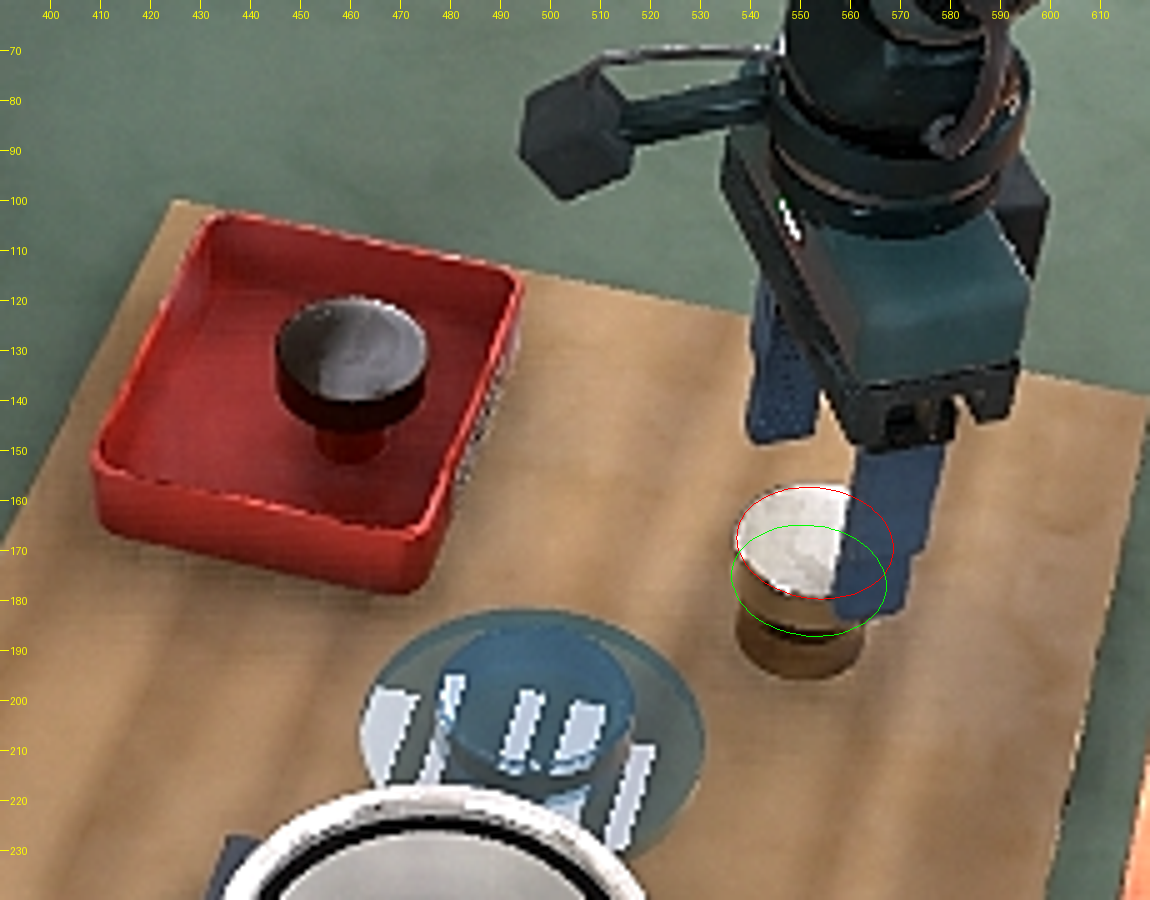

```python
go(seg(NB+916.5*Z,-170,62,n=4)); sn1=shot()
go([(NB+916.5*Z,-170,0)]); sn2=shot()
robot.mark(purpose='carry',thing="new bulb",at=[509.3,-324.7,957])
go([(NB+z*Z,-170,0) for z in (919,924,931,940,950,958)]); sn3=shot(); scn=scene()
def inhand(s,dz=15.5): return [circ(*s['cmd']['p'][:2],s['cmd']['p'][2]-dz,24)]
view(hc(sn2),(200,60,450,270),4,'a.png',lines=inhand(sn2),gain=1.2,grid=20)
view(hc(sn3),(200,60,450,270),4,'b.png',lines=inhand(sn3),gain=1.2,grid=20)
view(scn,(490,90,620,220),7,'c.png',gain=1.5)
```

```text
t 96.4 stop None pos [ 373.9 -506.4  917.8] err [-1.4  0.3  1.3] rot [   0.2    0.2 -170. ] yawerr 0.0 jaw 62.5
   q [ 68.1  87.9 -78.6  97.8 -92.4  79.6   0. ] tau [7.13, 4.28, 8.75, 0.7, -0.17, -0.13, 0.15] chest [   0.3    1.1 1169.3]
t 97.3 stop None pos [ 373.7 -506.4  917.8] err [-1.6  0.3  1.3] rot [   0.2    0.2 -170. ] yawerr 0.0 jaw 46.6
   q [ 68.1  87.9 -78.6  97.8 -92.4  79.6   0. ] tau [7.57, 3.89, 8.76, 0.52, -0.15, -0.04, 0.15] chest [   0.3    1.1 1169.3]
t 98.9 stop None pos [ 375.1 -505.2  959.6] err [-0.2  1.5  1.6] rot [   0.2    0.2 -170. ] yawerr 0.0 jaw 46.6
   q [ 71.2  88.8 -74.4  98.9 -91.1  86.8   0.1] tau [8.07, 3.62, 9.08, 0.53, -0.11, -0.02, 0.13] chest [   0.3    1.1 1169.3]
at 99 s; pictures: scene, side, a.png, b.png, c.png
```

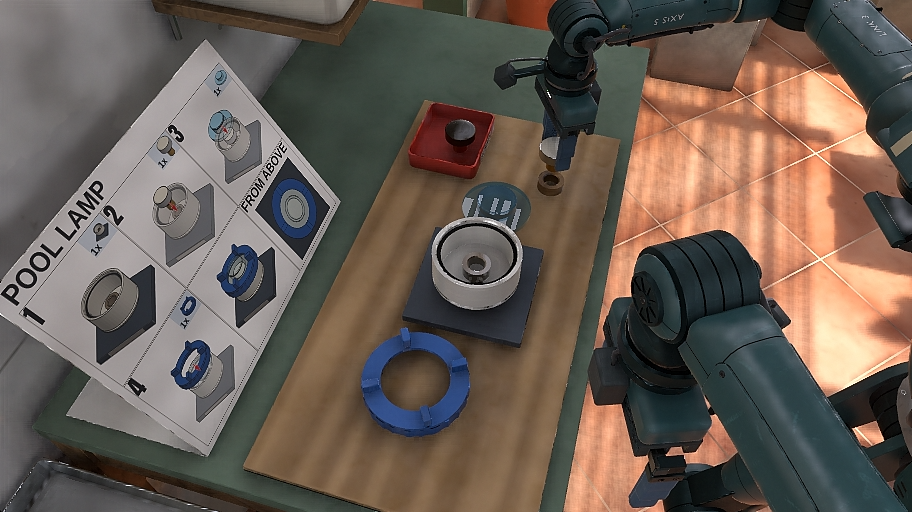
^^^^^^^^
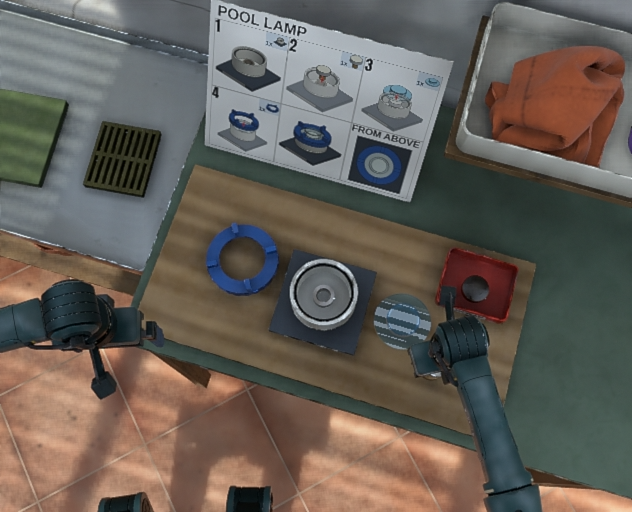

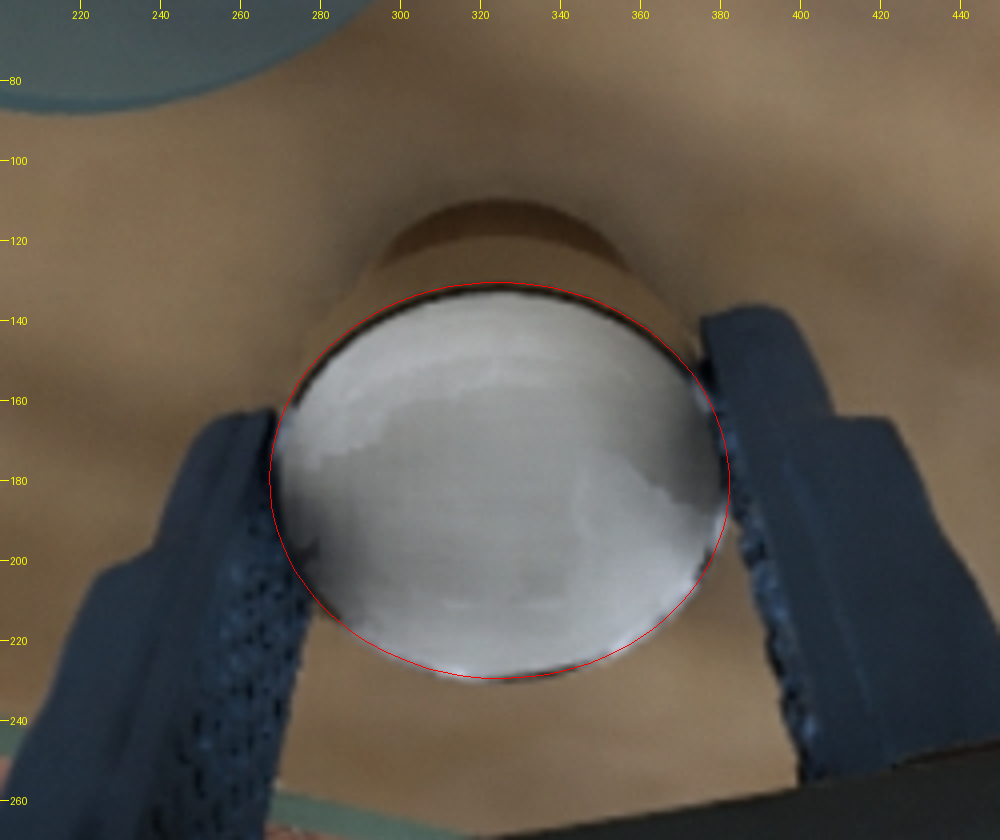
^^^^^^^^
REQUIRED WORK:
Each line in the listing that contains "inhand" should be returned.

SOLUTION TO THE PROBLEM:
def inhand(s,dz=15.5): return [circ(*s['cmd']['p'][:2],s['cmd']['p'][2]-dz,24)]
view(hc(sn2),(200,60,450,270),4,'a.png',lines=inhand(sn2),gain=1.2,grid=20)
view(hc(sn3),(200,60,450,270),4,'b.png',lines=inhand(sn3),gain=1.2,grid=20)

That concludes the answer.